Cardenal Stanislaw Dziwisz:. «Si cortamos las raíces, el árbol muere»

El arzobispo de Cracovia invita a los jóvenes, sean cristianos o no, a la JMJ

El arzobispo de Cracovia, quién fuera secretario personal de Juan Pablo II, espera que la Jornada Mundial de la Juventud de Cracovia 2016, sirva para difundir los valores morales y de paz, en un mundo dividido".

Dziwisz invita a acudir a Cracovia todos los jóvenes, sean cristianos o no, que estén abiertos a todos los valores que representa la JMJ. "Estamos esperando a una gran cantidad de jóvenes y, en un tiempo en el que el mundo está dividido y la paz en peligro, queremos crear con los jóvenes un espacio de solidaridad".

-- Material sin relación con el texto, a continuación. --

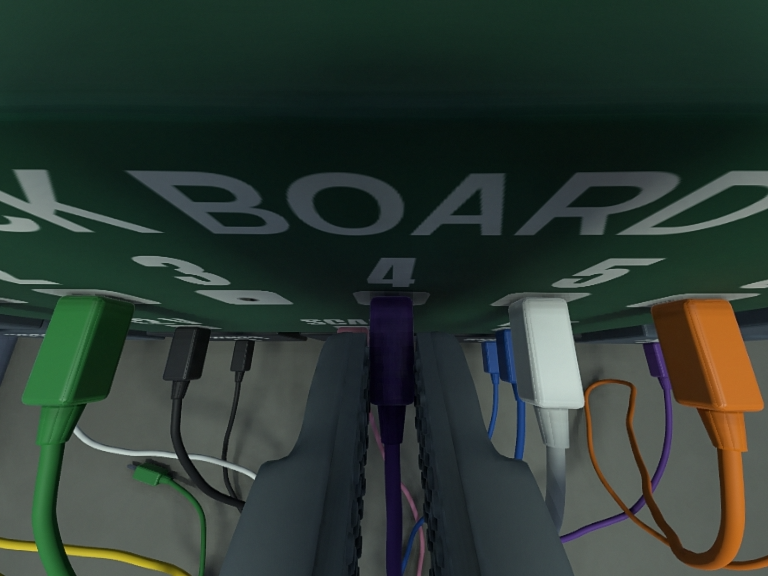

El cardenal anima a visitar Polonia, "un país seguro y muy hospitalario"y recalca que Cracovia ofrece no sólo una oportunidad de oración, sino también de "cultura e historia, pues es una de las ciudades más antiguas de Polonia". "Cracovia no es una ciudad Santa, pero es el hogar de muchos santos, como Juan Pablo II", afirma Dziwisz, y con el ejemplo del misterio de Santa Faustina Kowalska, "a quien le fue revelado que de Cracovia saldría la chispa que prepara el mundo para su segunda venida", el cardenal espera que los jóvenes lleven esa chispa, que lleva La Paz. Espera igualmente que los presentes, la prensa incluida, transmitan la divina misericordia.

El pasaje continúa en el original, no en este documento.